Сильнейшее за всю историю наблюдений землетрясение произошло в Чили в воскресенье 22 мая 1960 года. Его эпицентр находился примерно в 350 километрах к югу от Сантьяго. На заболоченное чилийское побережье обрушились волны цунами, высота которых доходила до 25 метров. И даже 15 часов спустя, когда они достигли Гавайских островов, их высота оставалась порядка десяти метров. Кроме этого, землетрясение вызвало извержение вулкана Пуйеуэ, который стал выбрасывать лаву через трещину длиной более пяти километров. Значительная часть чилийского побережья опустилась на полтора метра.

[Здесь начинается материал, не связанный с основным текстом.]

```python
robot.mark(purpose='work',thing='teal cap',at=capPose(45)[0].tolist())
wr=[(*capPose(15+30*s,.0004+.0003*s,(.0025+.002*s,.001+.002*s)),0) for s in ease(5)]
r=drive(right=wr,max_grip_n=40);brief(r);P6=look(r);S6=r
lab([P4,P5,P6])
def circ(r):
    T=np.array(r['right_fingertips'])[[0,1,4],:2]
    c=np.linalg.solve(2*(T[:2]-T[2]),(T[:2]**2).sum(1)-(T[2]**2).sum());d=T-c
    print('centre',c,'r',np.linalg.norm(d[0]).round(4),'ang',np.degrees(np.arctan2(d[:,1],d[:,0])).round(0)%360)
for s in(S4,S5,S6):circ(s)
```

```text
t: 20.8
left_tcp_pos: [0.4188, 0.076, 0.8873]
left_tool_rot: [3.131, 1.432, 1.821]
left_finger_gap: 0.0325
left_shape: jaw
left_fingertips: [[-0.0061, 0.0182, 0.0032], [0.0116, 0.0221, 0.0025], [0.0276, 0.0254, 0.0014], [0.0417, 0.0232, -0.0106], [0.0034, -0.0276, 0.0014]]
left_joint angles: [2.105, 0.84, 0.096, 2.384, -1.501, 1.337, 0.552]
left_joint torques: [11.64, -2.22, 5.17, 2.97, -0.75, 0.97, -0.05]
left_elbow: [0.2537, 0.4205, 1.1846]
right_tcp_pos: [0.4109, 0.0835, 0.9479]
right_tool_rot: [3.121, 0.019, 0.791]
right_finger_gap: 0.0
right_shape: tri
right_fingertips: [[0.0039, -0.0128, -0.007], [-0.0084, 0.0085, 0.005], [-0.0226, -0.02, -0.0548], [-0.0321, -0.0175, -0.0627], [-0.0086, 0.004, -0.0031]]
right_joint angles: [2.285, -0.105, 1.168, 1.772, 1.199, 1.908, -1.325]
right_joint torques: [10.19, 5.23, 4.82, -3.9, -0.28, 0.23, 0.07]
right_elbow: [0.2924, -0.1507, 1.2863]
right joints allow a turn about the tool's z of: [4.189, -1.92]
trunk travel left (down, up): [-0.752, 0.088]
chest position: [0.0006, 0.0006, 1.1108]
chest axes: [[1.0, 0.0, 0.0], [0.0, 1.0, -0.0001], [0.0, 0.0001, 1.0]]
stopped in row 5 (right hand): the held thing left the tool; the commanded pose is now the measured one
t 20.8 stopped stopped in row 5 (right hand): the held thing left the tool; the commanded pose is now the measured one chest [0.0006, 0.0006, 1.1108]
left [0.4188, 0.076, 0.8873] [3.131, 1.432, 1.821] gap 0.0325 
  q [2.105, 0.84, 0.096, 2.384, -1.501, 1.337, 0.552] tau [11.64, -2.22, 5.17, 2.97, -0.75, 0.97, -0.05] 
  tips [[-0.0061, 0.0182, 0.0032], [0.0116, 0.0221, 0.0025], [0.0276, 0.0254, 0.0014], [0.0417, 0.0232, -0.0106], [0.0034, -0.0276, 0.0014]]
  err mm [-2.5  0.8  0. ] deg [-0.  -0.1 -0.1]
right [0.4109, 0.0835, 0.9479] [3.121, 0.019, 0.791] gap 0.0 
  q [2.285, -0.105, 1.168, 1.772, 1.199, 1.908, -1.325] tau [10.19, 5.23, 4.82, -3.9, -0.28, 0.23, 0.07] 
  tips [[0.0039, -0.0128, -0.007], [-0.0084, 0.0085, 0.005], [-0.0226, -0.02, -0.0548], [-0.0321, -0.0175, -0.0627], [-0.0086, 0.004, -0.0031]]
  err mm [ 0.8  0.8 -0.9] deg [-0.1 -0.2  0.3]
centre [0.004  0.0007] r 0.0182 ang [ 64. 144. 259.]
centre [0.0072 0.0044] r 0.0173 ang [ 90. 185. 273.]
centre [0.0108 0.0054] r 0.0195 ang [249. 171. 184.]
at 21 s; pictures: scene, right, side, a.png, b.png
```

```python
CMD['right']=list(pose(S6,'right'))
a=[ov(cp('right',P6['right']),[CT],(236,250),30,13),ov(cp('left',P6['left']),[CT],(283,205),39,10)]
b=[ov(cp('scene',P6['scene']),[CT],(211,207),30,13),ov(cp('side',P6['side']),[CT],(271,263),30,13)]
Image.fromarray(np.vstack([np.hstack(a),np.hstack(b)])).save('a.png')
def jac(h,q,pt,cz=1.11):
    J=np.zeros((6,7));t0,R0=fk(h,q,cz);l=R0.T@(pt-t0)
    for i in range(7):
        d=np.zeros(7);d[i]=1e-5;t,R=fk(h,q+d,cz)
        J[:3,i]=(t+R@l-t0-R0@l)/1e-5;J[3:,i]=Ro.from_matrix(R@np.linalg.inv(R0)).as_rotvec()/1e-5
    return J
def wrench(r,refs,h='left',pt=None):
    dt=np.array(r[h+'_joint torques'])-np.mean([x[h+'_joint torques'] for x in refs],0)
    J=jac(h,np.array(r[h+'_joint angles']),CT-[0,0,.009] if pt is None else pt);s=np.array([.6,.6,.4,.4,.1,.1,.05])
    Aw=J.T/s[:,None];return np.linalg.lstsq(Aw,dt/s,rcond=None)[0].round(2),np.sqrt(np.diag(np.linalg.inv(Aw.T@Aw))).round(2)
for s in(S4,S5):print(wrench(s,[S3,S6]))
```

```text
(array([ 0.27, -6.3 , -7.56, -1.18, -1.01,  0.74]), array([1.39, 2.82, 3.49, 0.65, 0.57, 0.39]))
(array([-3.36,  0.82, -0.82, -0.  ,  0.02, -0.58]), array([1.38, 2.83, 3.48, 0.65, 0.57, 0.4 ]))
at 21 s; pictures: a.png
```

Большинство землетрясений не столь масштабно. На самом деле, жизненно важно то обстоятельство, что их характеристики варьируются в поражающих воображение пределах.
За последнюю неделю декабря 2011 года в Калифорнии произошло 350 землетрясений. Разве вы не читали об этом в новостях? Нет? Не удивительно, поскольку все эти 350 землетрясений остались по большей части незамеченными даже жителями самой Калифорнии. Самое сильное, магнитудой 3 балла, вызвало не бо́льшую вибрацию, чем проезжающий грузовик.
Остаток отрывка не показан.